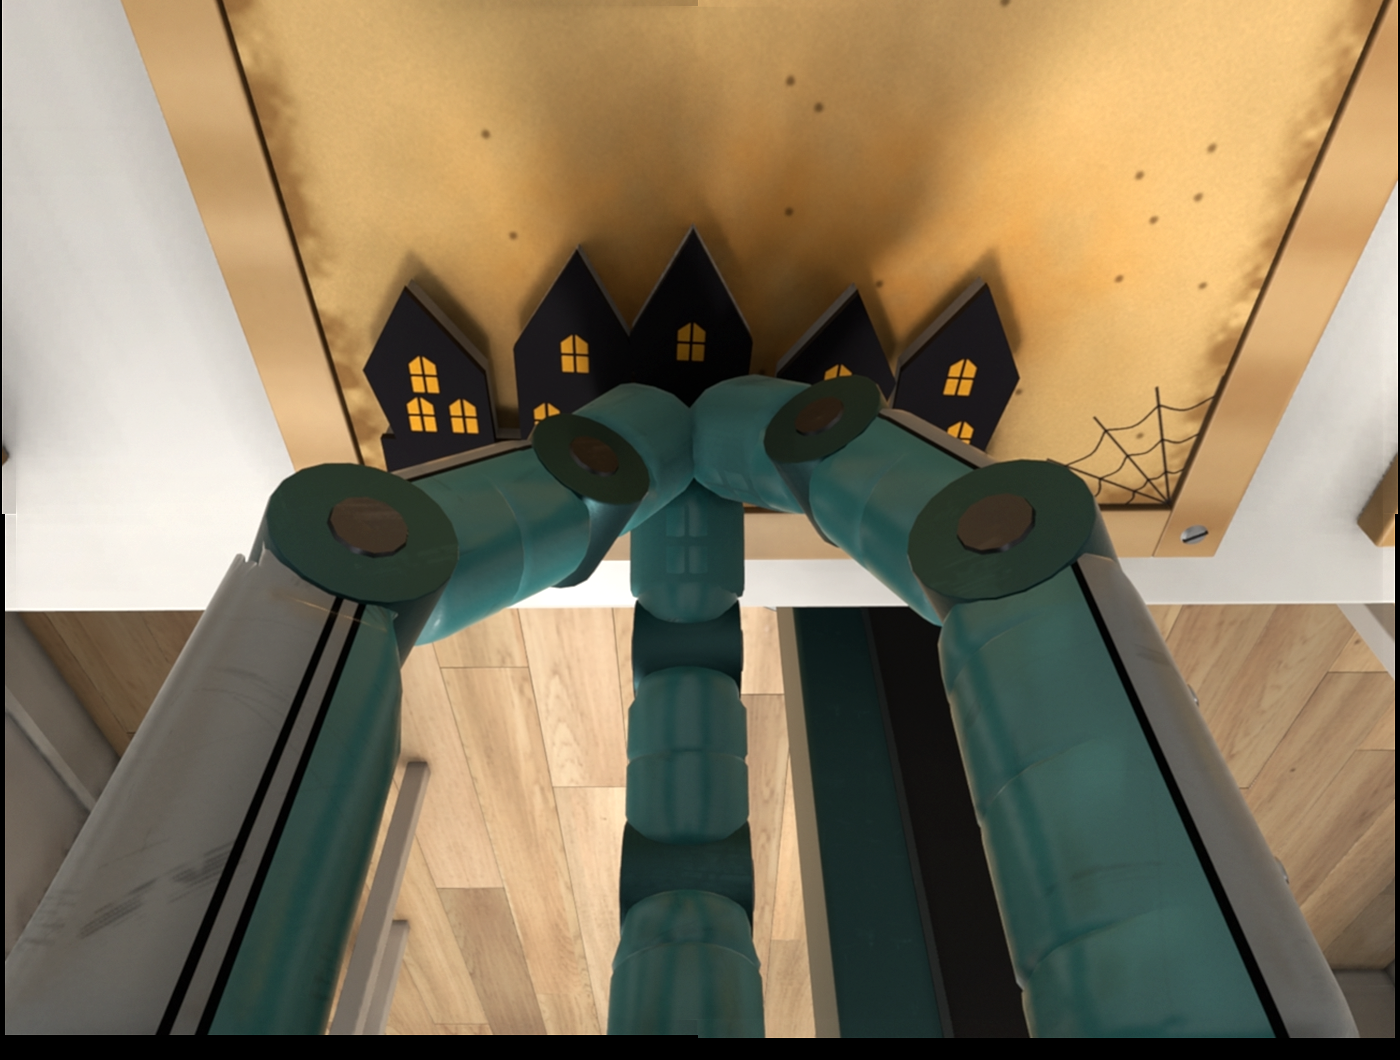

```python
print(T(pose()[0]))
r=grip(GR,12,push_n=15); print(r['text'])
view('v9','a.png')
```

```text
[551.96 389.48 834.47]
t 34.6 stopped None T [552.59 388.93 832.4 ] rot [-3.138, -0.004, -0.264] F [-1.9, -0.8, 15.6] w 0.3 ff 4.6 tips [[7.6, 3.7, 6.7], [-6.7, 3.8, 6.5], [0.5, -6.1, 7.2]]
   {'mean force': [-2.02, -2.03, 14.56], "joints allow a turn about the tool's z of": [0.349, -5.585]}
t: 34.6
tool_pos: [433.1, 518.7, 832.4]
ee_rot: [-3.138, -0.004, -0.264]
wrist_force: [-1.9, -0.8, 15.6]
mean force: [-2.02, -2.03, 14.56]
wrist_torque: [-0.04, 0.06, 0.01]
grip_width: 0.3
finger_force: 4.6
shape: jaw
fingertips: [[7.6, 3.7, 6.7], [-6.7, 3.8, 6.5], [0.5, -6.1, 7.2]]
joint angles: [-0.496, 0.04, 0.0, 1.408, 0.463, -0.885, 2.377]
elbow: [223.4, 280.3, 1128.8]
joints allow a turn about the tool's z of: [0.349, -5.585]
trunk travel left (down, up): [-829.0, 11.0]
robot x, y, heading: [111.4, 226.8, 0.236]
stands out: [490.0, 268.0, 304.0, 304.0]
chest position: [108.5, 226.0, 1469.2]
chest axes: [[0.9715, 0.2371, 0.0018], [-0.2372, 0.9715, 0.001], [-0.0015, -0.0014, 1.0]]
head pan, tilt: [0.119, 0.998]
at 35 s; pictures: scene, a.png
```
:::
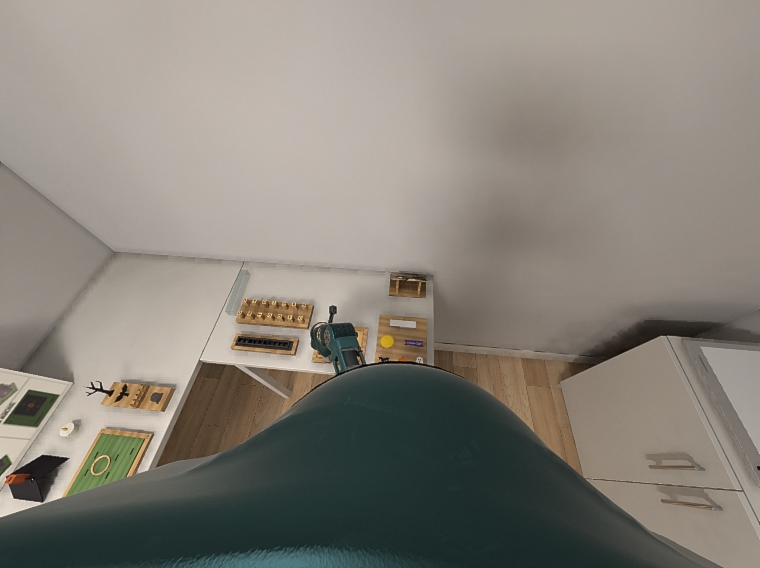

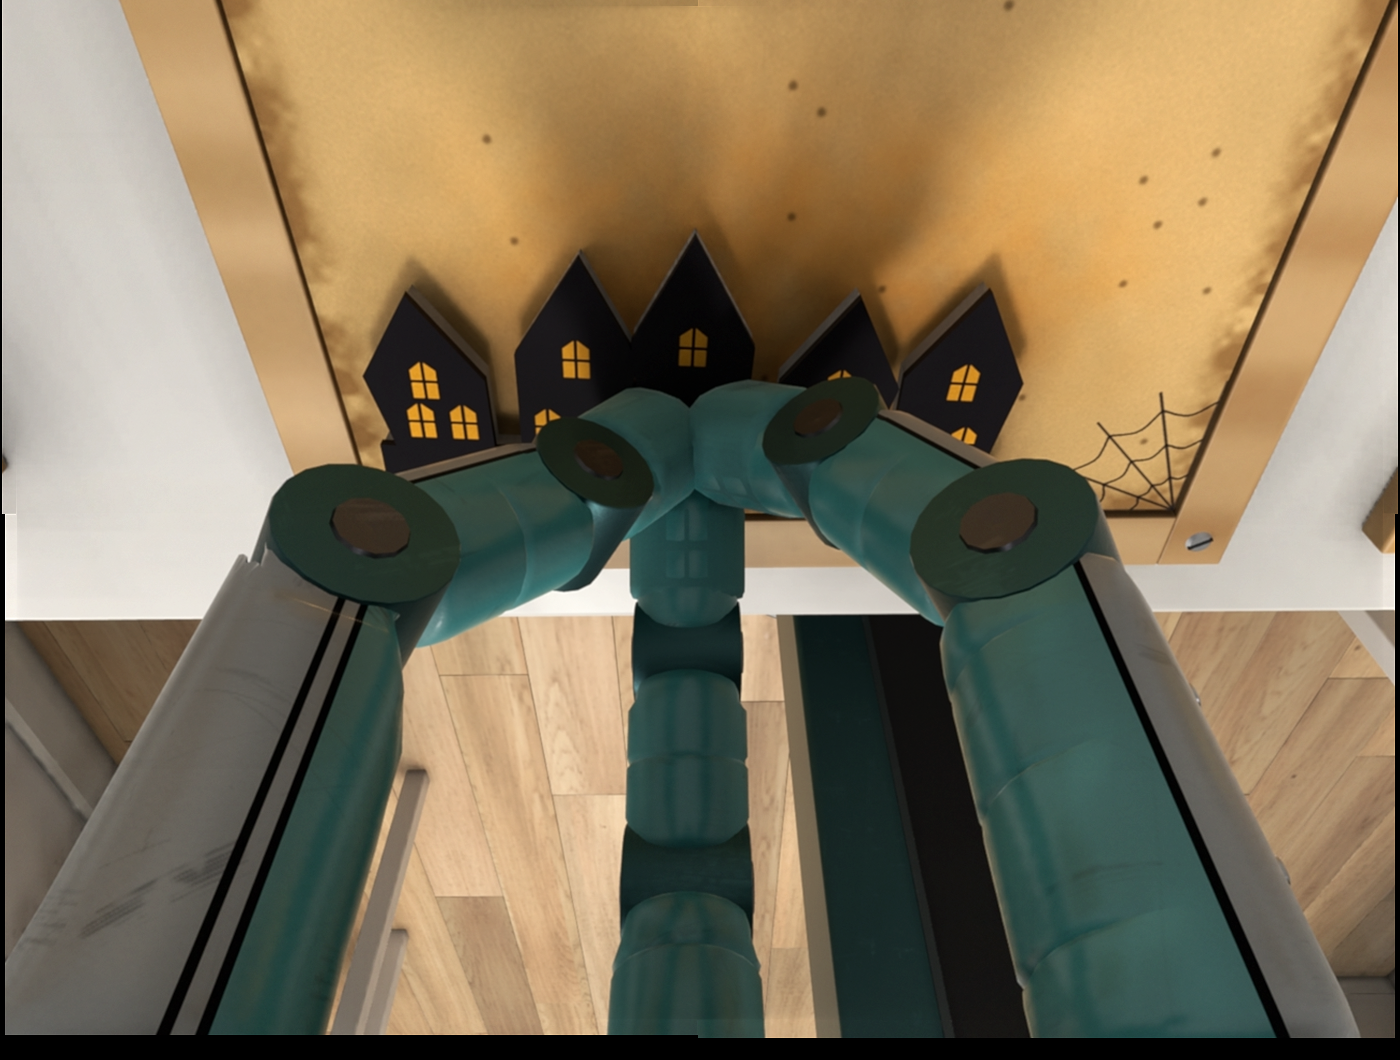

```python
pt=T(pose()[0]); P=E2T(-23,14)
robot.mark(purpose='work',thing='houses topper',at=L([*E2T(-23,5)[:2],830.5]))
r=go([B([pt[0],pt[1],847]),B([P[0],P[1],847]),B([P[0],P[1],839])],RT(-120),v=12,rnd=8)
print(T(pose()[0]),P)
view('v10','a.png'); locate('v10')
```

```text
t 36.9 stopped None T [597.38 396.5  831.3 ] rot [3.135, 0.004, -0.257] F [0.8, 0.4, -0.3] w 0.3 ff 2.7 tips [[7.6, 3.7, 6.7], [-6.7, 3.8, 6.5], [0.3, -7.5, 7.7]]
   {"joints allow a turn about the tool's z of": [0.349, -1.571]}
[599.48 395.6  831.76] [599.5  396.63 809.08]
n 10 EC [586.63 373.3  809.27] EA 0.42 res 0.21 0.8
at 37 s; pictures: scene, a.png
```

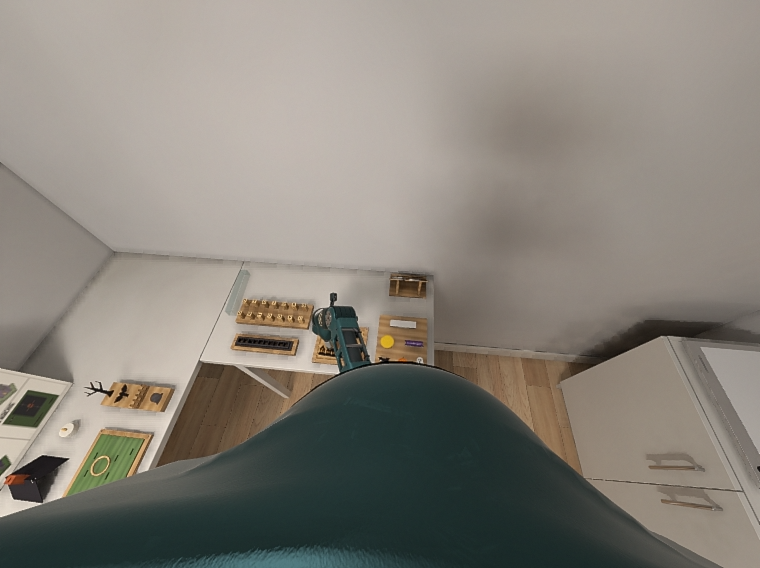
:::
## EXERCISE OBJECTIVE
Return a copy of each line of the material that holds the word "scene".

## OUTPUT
at 35 s; pictures: scene, a.png
at 37 s; pictures: scene, a.png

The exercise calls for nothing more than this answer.